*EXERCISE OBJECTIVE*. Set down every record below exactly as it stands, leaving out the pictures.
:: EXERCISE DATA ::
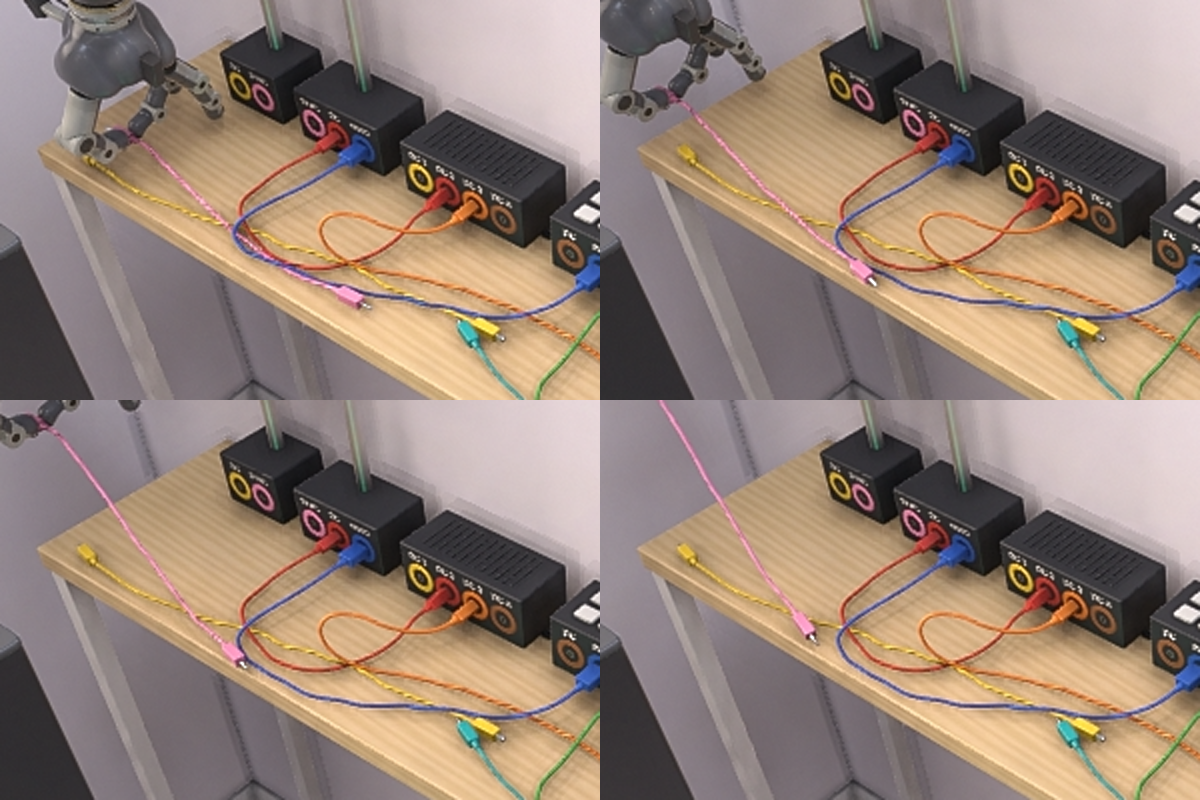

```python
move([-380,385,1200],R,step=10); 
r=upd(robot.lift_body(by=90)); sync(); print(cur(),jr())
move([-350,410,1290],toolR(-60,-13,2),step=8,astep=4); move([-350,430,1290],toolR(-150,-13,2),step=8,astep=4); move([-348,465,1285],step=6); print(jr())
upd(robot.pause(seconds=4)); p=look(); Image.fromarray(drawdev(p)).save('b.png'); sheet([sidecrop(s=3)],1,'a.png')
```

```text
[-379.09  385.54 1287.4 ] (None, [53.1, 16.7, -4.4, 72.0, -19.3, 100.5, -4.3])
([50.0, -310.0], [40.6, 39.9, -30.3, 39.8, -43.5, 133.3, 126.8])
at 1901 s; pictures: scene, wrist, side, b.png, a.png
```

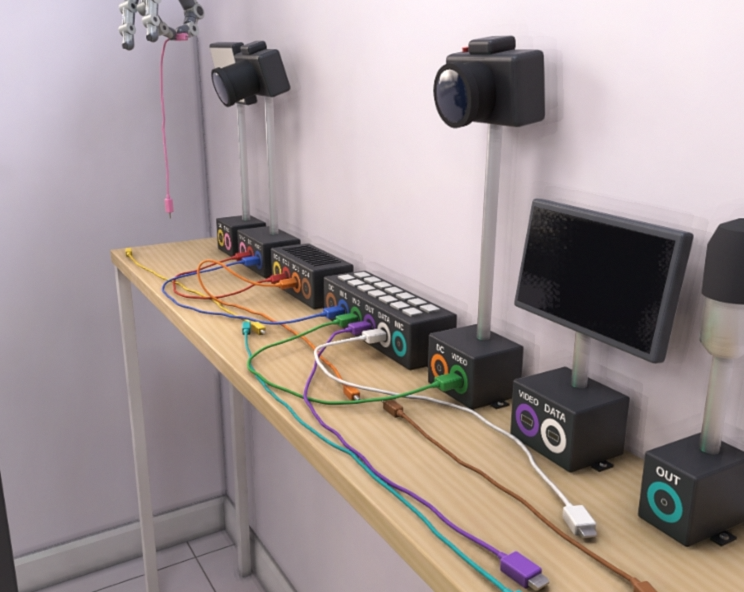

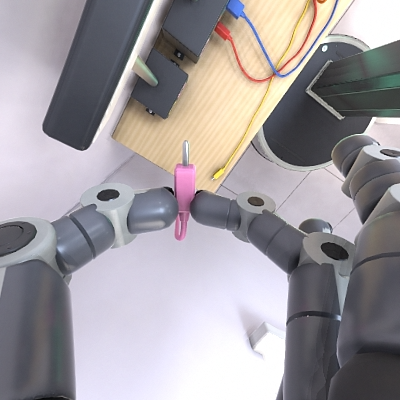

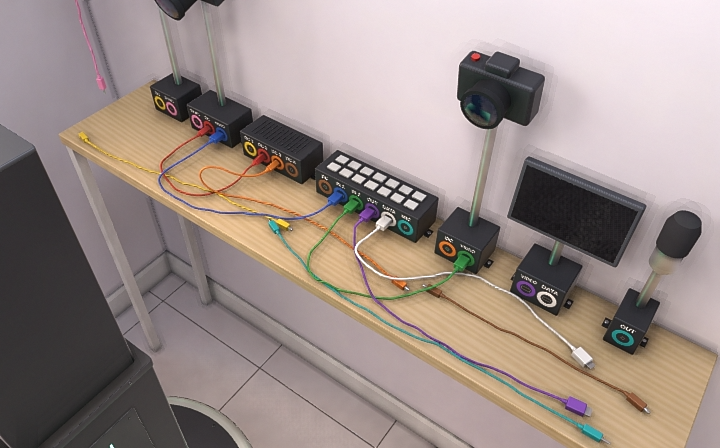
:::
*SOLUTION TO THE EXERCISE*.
```python
move([-380,385,1200],R,step=10); 
r=upd(robot.lift_body(by=90)); sync(); print(cur(),jr())
move([-350,410,1290],toolR(-60,-13,2),step=8,astep=4); move([-350,430,1290],toolR(-150,-13,2),step=8,astep=4); move([-348,465,1285],step=6); print(jr())
upd(robot.pause(seconds=4)); p=look(); Image.fromarray(drawdev(p)).save('b.png'); sheet([sidecrop(s=3)],1,'a.png')
```

```text
[-379.09  385.54 1287.4 ] (None, [53.1, 16.7, -4.4, 72.0, -19.3, 100.5, -4.3])
([50.0, -310.0], [40.6, 39.9, -30.3, 39.8, -43.5, 133.3, 126.8])
at 1901 s; pictures: scene, wrist, side, b.png, a.png
```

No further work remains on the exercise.